Britons don't do loyalty or fidelity as much nowadays. They do adultery better. Although Prince Charles was her favourite grandson - she chose him to accompany her in her carriage on her 100th birthday - she was deeply dismayed when his marriage to Diana ended in divorce and when he was found to be carrying on with Camilla, herself a divorcee.

Some might say that Charles should have listened more carefully to his grandmother's moral certainties. Diana didn't think so, referring to her as the "chief leper in the leper colony".

And it was the Queen Mother, convinced in her certainties from another era, who steered her daughter Margaret away from a relationship with Group-Captain Peter Townsend because he was divorced. Margaret never again found personal happiness.

We all now know enough about the lives of Charles, Camilla, Fergie, Edward, Sophie and so on to write our own soap opera scripts for them. We even know that Her Majesty the Queen shares her bath with a yellow plastic duck.

But we knew the Queen Mother largely by her official title. Sometimes, it was shortened affectionately to the Queen Mum, but never was she referred to by her first name. She was the last of the Royal Family to retain her deference.

Hers was a very different kind of royalty to that practised nowadays. She did one newspaper interview in 1922, was criticised by George V for it and immediately shut up. All we've seen of her since has been a hat, a veil, a frock, a smile and a wave - always posed professionally for the photographers - but nothing more. No tittle-tattle, no briefing aides, no selective leaks.

She succeeded where they've all been struggling since: she had a perfect public image of warmth, charm and sincerity but her privacy was absolute and her position beyond question.

While Sophie and Edward fell foul for trying to earn a few bucks, the Queen Mother's extravagant lifestyle passed without comment. Until her dying day, she ran four houses, had 50 servants and had no care for cost-control - in 1998 she was £4m overdrawn. She was the last of the aristocrats with extravagant tastes, but there were no public calls for her to pay tax or for her to be brought down a peg. In fact, most people would have willingly tipped her another bottle of gin and a few more quid for the gee-gees.

Even her dress sense has never been criticised. She truly was untouchable.

"She was a marvellous old stick," said Jacqueline Gill-Parsons from Cheshire who was visiting the Bowes Museum yesterday.

"She was the strength behind the Royal Family," said her friend Christine Price. "She was the kingpin who kept it altogether with dignity. She was the matriarch and her opinions really mattered."

THE Queen Mother turned the Royal Family around. We have only history to remind us just how serious the 1936 abdication crisis was, how close the House of Windsor came to collapsing.
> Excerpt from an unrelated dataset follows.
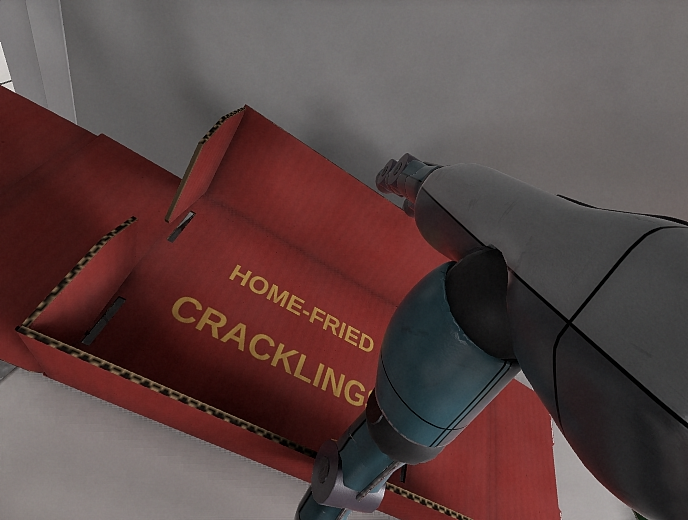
Indeed, in the early years of the war, the Queen Mother herself was so unpopular that she was pelted with rubbish when she arrived in her best hat and pearls amid the wreckage of another night of bombing.

Her own undoubted popularity has not been transferred down the generations and, having lost its principle asset, the Royal Family has overnight become weaker.
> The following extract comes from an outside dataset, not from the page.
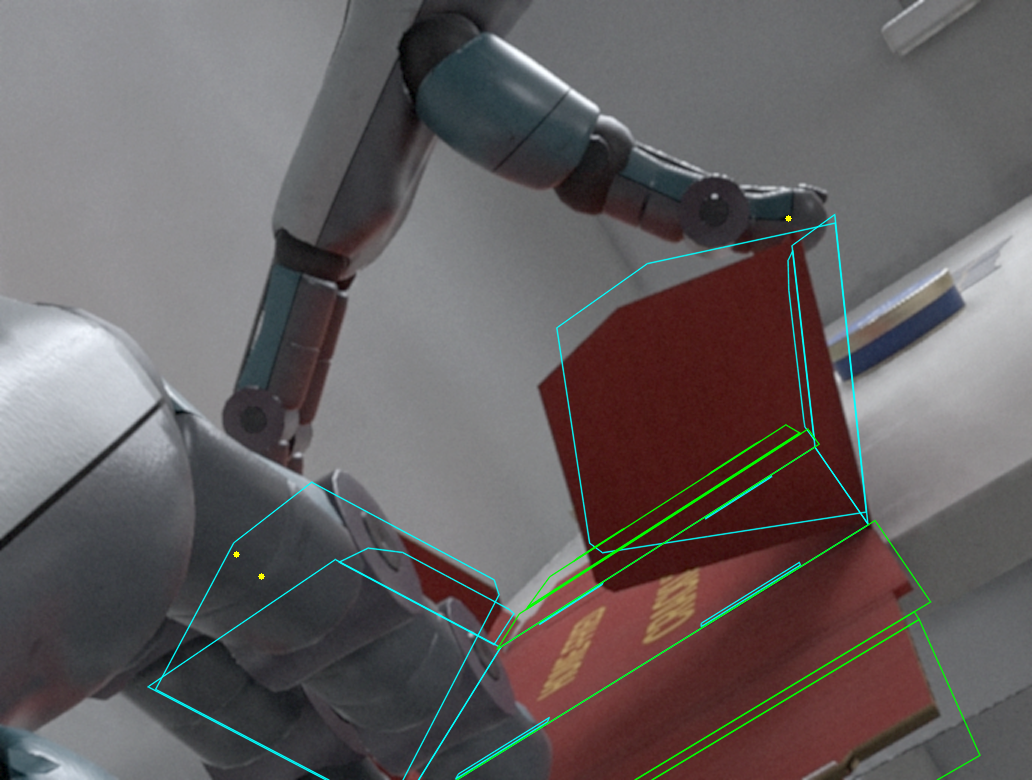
Arthur Heslop, visiting the Bowes from Sunderland, said: "She was a wonderful person who did a lot of good, but I do wonder whether she could have influenced the behaviour of the young royals more.
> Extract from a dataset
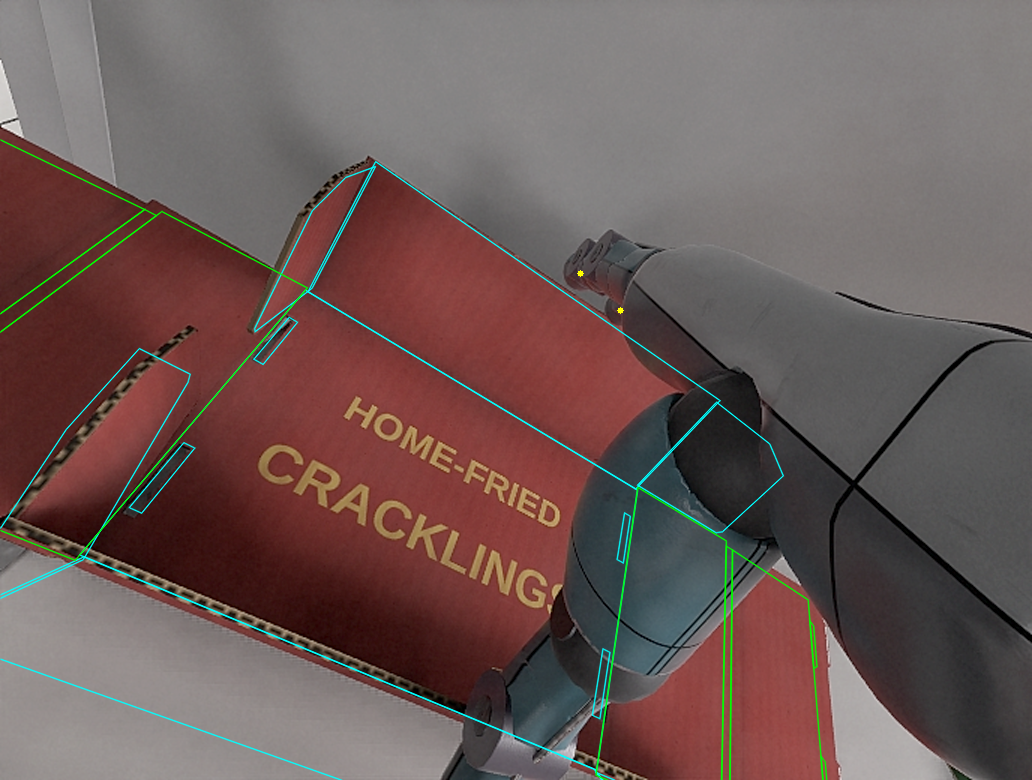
"I was a royalist in 1951 when I was in the RAF and Princess Elizabeth presented me with the King's Colour in Hyde Park, but now I'm tending not to be because of the behaviour of the others."

The Queen Mother's living prevented certain questions from being asked. Once the mournin g is over, her death will allow them to be aired. The Queen, until Saturday a sprightly spring chicken compared to the old lady on sticks beside her, has suddenly aged. How long can she carry on? After 50 exhausting years on the throne, does she not deserve a retirement and the title of the Queen Mother? And how will Charles resolve his relationship with Camilla? Or, now that the Untouchable is out of the way, will the heretics win the day and prove that we don't need any of them?

An old lady died. Not many were surprised. But nearly all will have an opinion about the future now that she, and all she stood for, have finally entered the history books.